C++製の経路探索プログラムをARMに対応させた話
こんにちは、果汁です。
ナビタイムジャパンの研究開発部門にて、主に経路探索エンジンにおけるサーバーサイドの機能改善に取り組んでいます。
今回は当社の経路探索エンジンとそれを扱うサーバープログラム(以下エンジンサーバーと呼称します)をx86_64からARMに対応させ、Gravitonベースのインスタンス上で稼働させた話をさせていただきます。
主に体験談を交えたARM化の対応内容と、実際のパフォーマンス結果を展開します。
今回のお話がGravitonの利用を検討している方の参考になれば幸いです。
ARM化の背景
エンジンサーバーを取り巻く構成はx86_64のアーキテクチャ向けに構築されており、c5、m6などのEC2インスタンス上で稼働させています。
サービスによっては、エンジンサーバー用のインスタンスを相当数稼働させるものもあるため、コスト削減は大きな課題となっていました。
コスト削減の解決策として、Gravitonというプロセッサを搭載したインスタンスが社内で注目を浴びました。
こちらはアーキテクチャにARMを採用している点が特徴です。
Gravitonベースのインスタンスはx86_64系と比較し、コスト(金額)・性能において優れているようです。

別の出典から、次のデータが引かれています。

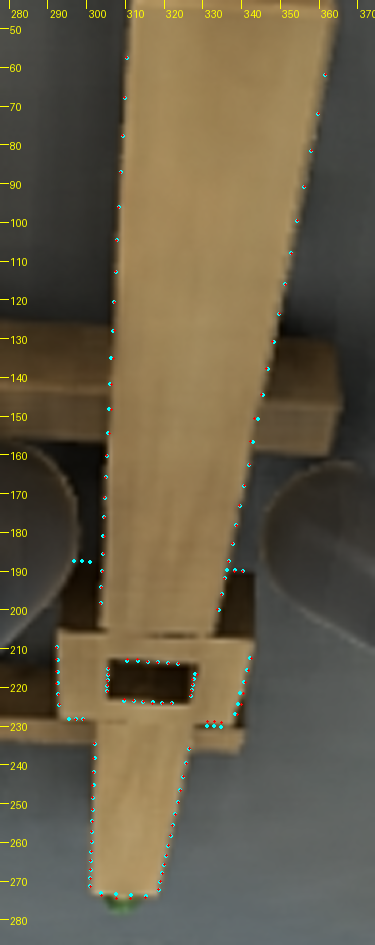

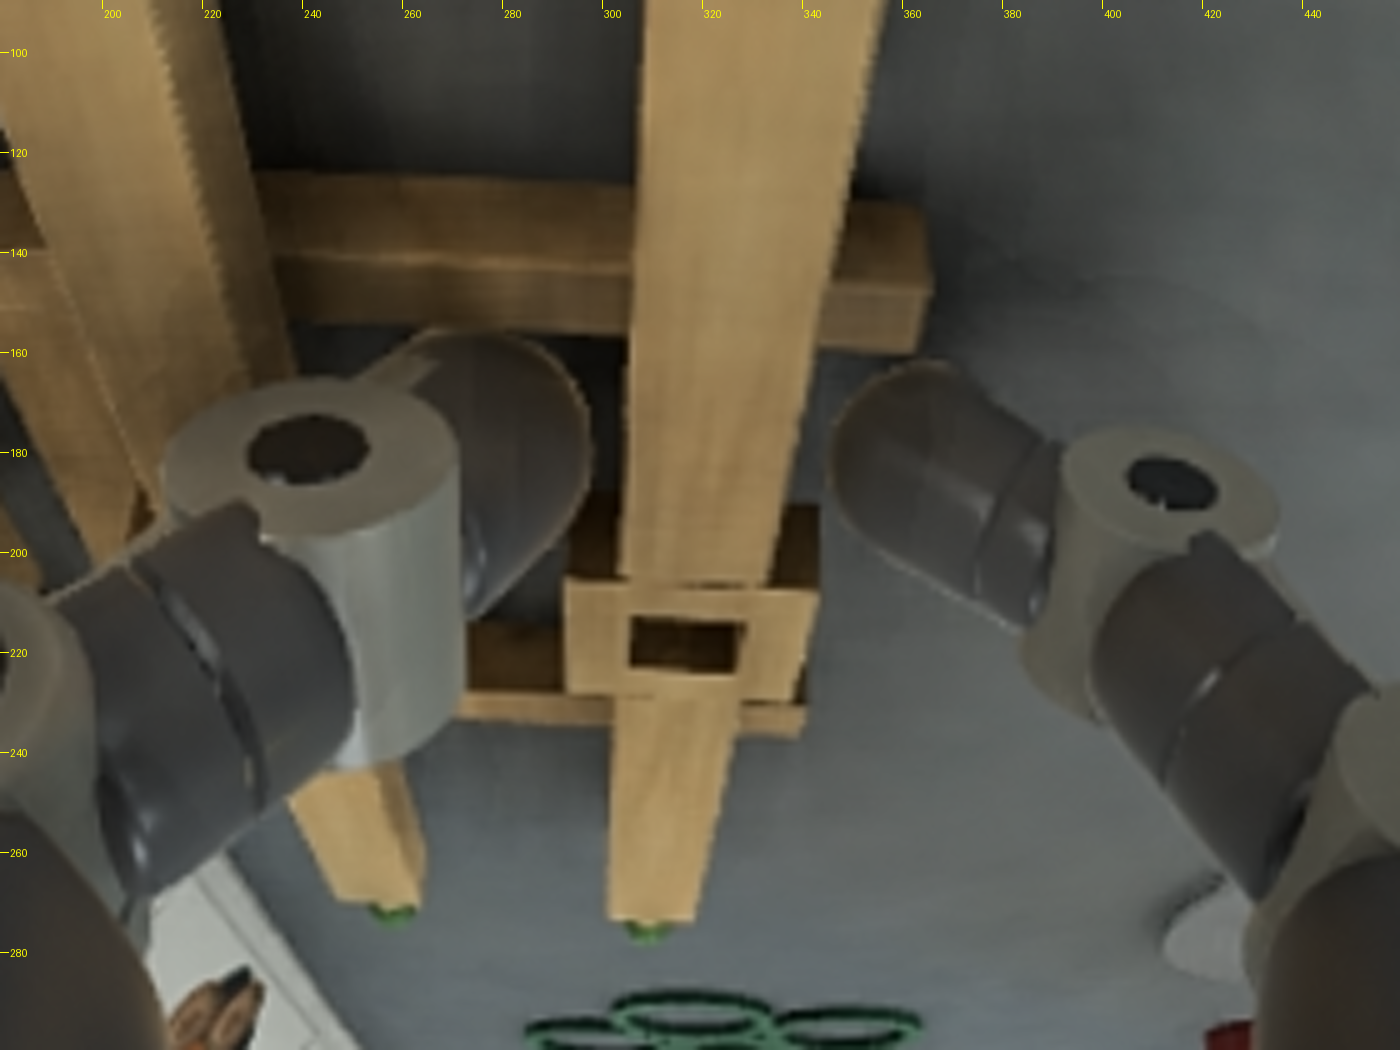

特にインスタンスのコスト削減の効果は大きく、第2世代であるGraviton2では約20%、最新の第3世代であるGraviton3では約15%の効果がありそうでした。(2023/06 の情報です。最新はこちらをご確認ください。)
インスタンスコストが安くなるだけでなく処理も速くなるなんて、魅力を感じずにはいられません!
社内でもJavaなどのアーキテクチャ非依存なサーバーは既にGraviton上で稼働を始めており、コスト削減を実現していました。
享受できるメリットが大きいと判断し、エンジンサーバーでもARM化を進めることとなりました。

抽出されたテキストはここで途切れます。